The Data scientist will:

  • Purify the data so it could be utilized for building a model
  • Find the trends and patterns that are covered up in the data and are really significant for taking care of this specific business issue (not simply odd coincidences)
  • Build and train the machine learning models that will be the heart and brains of your AI
  • Evaluate the outcomes and connection with the business KPIs
  • Visualize and communicate the outcomes for the parties involved

This will be a blend of mathematics, statistics, programming and even a little dash of biochemistry — so in short — not for the layman. Much the same as owning a calculator doesn’t make you an accountant, you can’t simply wake up one day and conclude that you are a data scientist.


4. The Machine Learning Product Manager

We could also consider him or her a translator, yet that has a temporary whiff to it and this position is unquestionably anything other than temporary.

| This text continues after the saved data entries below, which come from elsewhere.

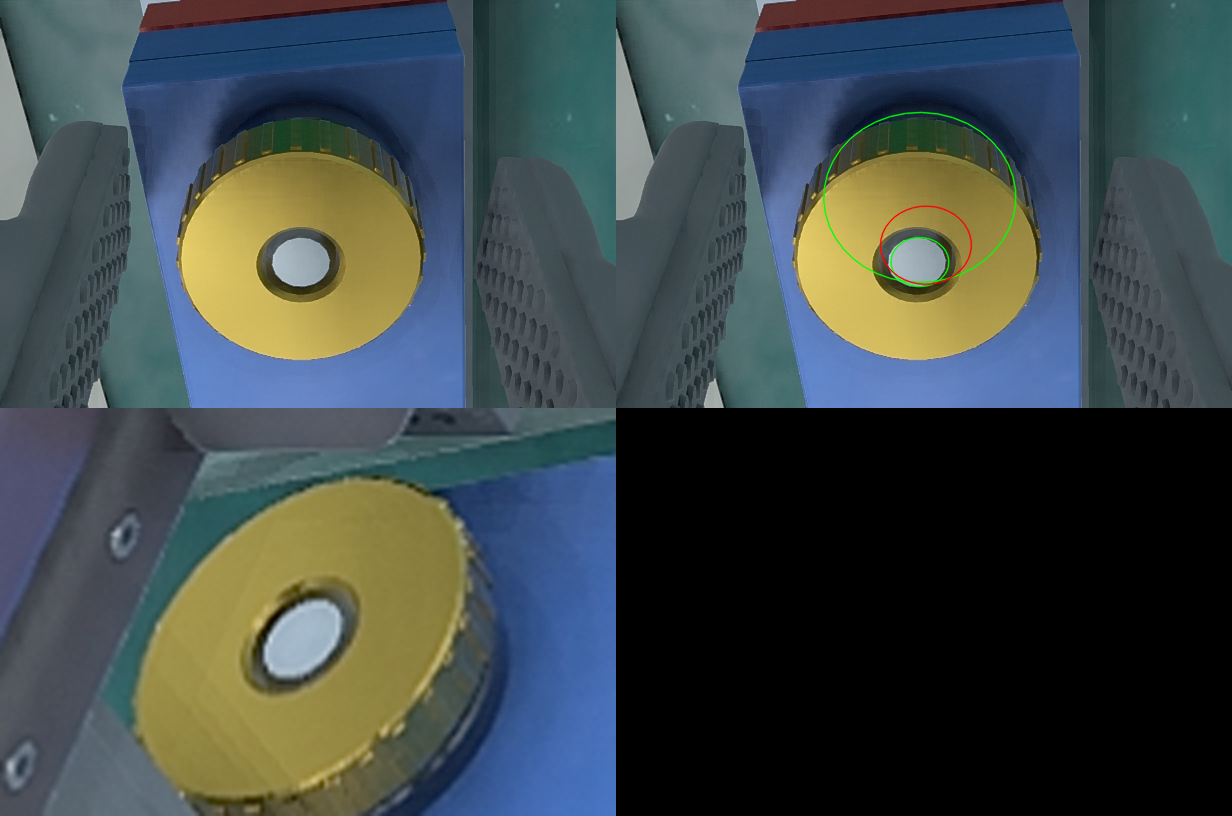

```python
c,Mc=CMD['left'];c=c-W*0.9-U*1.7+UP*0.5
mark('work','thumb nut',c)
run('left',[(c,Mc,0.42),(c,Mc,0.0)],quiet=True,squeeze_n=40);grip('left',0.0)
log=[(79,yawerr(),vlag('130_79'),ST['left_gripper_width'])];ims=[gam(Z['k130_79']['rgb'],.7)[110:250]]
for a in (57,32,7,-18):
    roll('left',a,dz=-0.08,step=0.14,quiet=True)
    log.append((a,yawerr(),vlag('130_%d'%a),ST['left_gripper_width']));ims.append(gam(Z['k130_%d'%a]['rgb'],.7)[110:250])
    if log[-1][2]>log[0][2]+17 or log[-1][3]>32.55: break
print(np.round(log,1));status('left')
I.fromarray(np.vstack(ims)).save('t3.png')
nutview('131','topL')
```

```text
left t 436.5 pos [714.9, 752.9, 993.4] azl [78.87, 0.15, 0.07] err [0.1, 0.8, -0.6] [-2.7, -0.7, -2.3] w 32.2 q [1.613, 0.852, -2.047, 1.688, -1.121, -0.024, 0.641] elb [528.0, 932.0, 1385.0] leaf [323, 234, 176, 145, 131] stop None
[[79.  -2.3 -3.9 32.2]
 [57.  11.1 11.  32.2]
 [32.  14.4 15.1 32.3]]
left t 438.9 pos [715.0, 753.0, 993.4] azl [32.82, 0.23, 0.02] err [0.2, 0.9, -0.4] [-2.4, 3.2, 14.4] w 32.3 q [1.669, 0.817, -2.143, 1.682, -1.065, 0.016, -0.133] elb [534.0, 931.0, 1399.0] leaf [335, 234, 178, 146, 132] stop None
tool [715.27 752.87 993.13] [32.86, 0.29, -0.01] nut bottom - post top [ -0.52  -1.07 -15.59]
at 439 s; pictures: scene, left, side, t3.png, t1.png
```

This job will be the one to:

 Understand and clarify how the business units work and how business value is made

  • Knows what is “conventional IT” and knows about the normal programming languages yet additionally comprehends what is AI and how it separates from regular IT
  • Has great relationship building abilities and realizes how to convey to the two sides (and clarify/interpret between them)
  • Owns the tool stash of driving individuals without legal authority
  • Keeps the group productive, within lines and unmistakably discloses the expectations to every member

When every one of those boxes is ticked — you are good to go and all set!

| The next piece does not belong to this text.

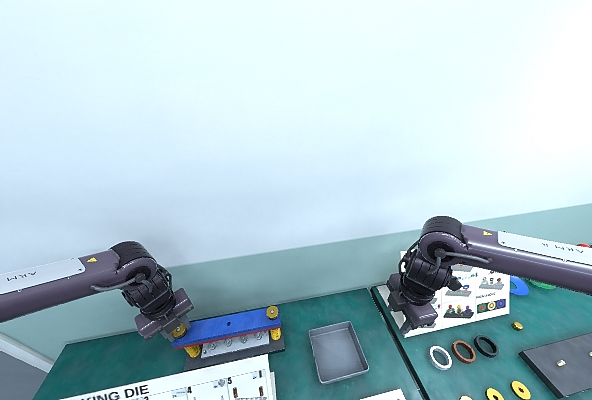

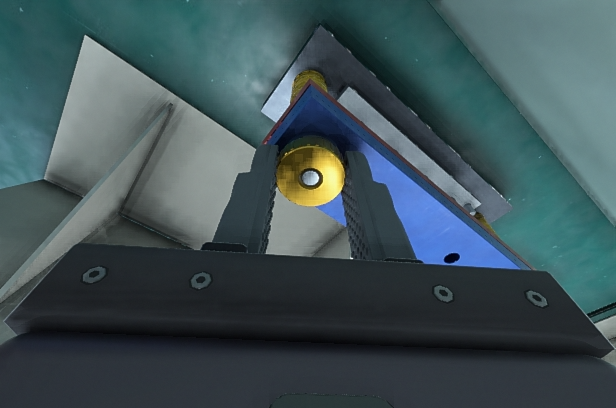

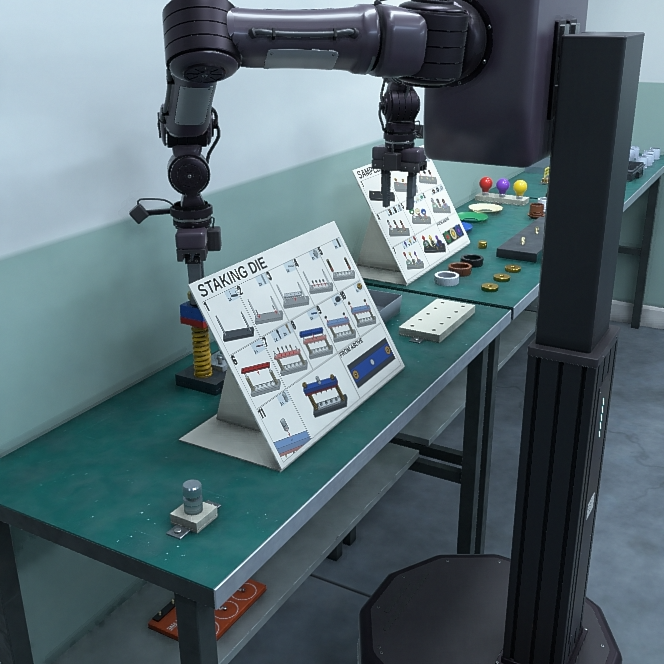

The key ingredients are as of nowhere today for you to construct your first (or next) AI solution. All you need is a decent group to bring the outcomes home. Without a doubt, science will continue advancing, but there is no good reason to stop and pause while that occurs.

On the off chance that you wish to consider your company to be as prosperous as it is today in 5 years’ time, or t 5 times more successful by then — then today is the day to begin.

Characterize the business problem, discover the players for every one of the 4 roles referenced above and start testing! Simply remember that the last role is the way to everything. Else you’ll wind up with a fork, a destroyed wine bottle and cork crumbles everywhere.